Health Ministry director-general Moshe Bar Siman Tov, who headed the committee, said the “figures in the survey speak for themselves. The addiction to sugar, salt and saturated fat in children is devastating. Everyone deserves to have a healthful lifestyle.”
“We have great responsibility as parents and a society,” he said, not mentioning the differences between Arabs and Jews.
Litzman said: “I believe that education and prevention can reduce morbidity [disease] in the country, and it begins with children. I intend to do everything I can to implement the [recent] recommendations of the public committee for better nutrition, and I see all segments of the economy joining this effort.”
When asked if they ate some kind of breakfast, 86.4% of Jewish boys and 76.2% of Jewish girls in middle schools and 82.1% of Jewish boys and 69.9% of Jewish girls in senior high schools said yes. That compared to 95.6% of Arab boys and 90.8% of Arab girls in middle schools and 93.1% of Arab boys and 86.4% of Arab girls in senior high schools.
As for eating away from home, weekly consumption of junk food outside the home was slightly higher for Arab teens than for their Jewish counterparts.
Eleven percent of Israeli senior high-school girls were vegetarian, compared with 2.3% of boys. A decade ago, the respective numbers were 13.5% and 5.3%.
As for tobacco consumption, 2.3% of Israeli boys and 1% of girls in middle schools admitted to smoking cigarettes, and 3.6% of boys and 1.8% of girls in middle schools smoke hookahs; in the upper grades, 13% of boys and 5% of girls admitted to lighting up, compared with 17.1% of the boys and 8.4% of girls smoking hookahs.

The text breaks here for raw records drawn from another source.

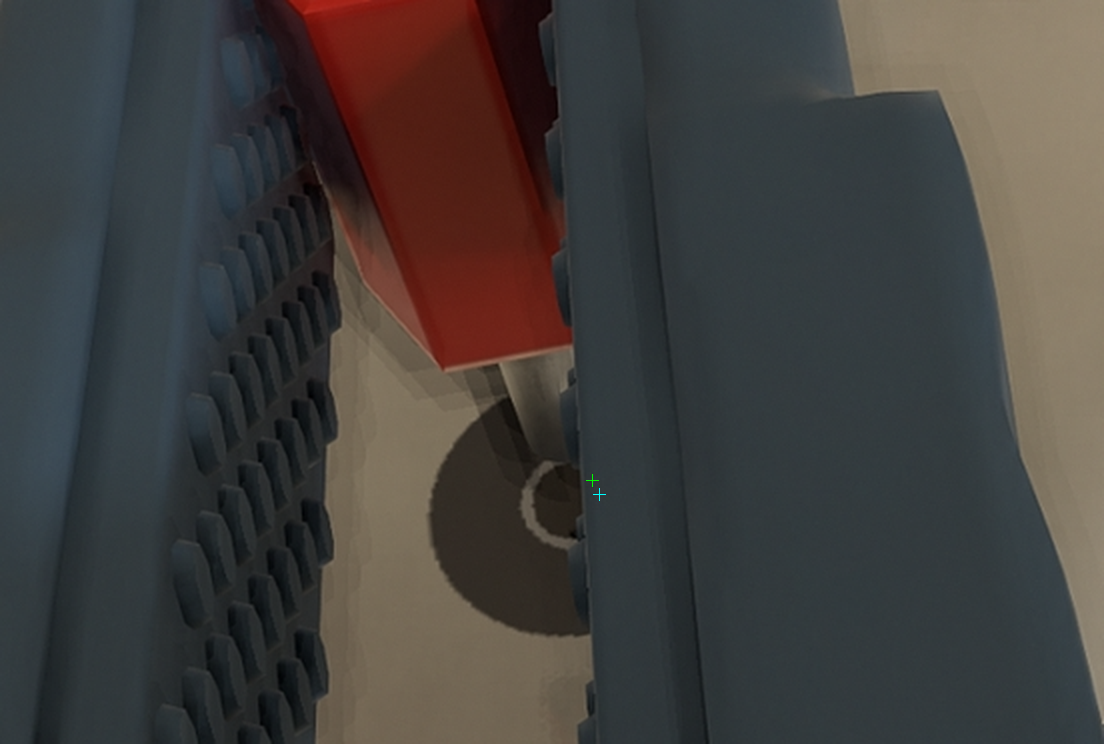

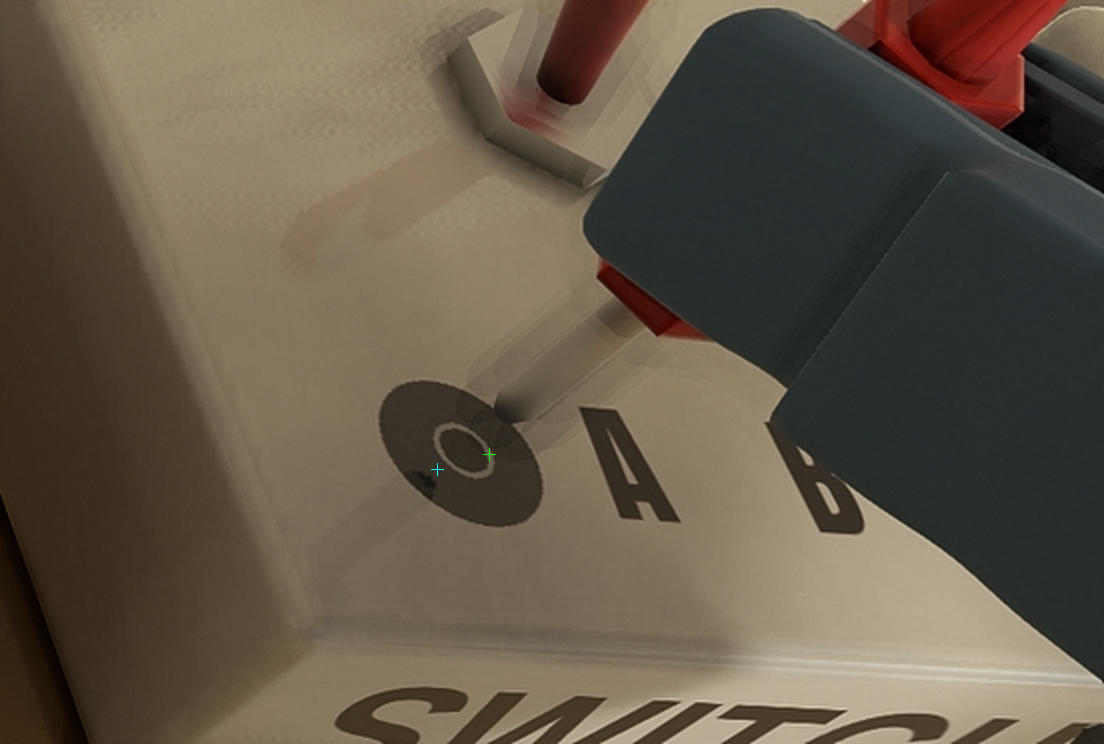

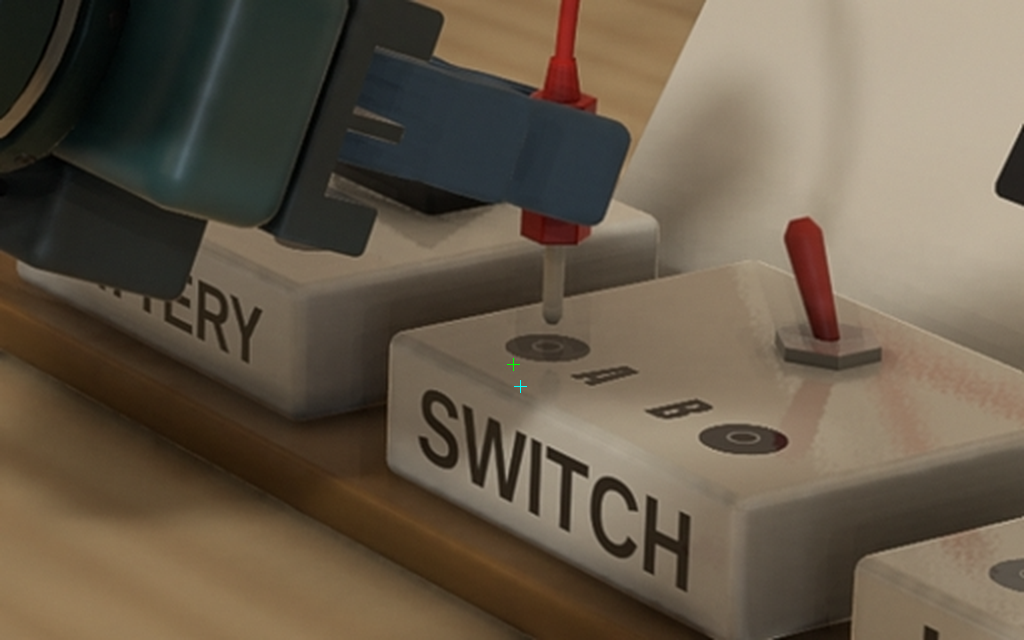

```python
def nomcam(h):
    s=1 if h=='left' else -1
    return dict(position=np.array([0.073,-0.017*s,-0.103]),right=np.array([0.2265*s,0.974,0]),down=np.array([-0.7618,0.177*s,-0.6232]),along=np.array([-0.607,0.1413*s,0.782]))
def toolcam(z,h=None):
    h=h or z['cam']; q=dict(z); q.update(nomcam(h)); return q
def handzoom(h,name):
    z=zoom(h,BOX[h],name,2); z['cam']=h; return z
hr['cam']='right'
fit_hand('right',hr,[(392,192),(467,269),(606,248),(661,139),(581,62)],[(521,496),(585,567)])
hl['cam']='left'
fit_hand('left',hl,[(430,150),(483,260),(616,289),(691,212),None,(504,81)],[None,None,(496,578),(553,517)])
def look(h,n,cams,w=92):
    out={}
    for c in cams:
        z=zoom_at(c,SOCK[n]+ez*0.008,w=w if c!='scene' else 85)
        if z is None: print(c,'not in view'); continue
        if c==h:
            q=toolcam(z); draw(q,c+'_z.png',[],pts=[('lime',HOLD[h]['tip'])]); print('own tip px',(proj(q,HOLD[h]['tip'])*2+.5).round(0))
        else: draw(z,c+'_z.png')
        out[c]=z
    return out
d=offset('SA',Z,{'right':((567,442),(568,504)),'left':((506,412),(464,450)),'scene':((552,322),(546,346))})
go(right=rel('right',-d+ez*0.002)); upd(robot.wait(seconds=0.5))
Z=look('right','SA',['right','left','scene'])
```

Water pipes are considered by health authorities to be even more dangerous than cigarettes and present a greater risk because of the longer amount of time they are smoked.
Looking at the various sectors for cigarettes, 7% of Jewish boys and 4.1% of Jewish girls in all the relevant grades smoked, compared with 6% of Arab boys and 0.3% of Arab girls; 8.2% of Arab boys and 1.4% of Arab girls, compared with 9.6% of Jewish boys and 6.5% of Jewish girls, admitted to smoking water pipes, even though the “tradition” of this type of tobacco consumption emanates from Arab and other eastern cultures.
A total of 39.4% of Jewish boys and 30.3% of Jewish girls drank alcohol in the past year (not including for Jewish ritual purposes), compared with 21.3% of Arab boys and 14.6% of Arab girls, despite cultural and religious traditions prevalent among much of the Arab sector.
Weight is a problem in both sectors. A total of 5.6% of Jewish boys and 3.7% of Jewish girls were underweight; 69.8% of Jewish boys and 72.3% of Jewish girls were normal weight; 16.2% of Jewish boys and 16.7% of Jewish girls were overweight; 8.4% of Jewish boys and 7.3% of Jewish girls were obese.
Among Arab pupils, 3.4% of Arab boys and 3.2% of Arab girls were underweight; 64.3% of Arab boys and 70.5% of Arab girls were normal weight; 17.4% of Arab boys and 17.2% of Arab girls were overweight; 15% of Arab boys and 9.2% of Arab girls were obese. Jewish boys and girls were a bit more likely to be happy with their weights than their Arab counterparts.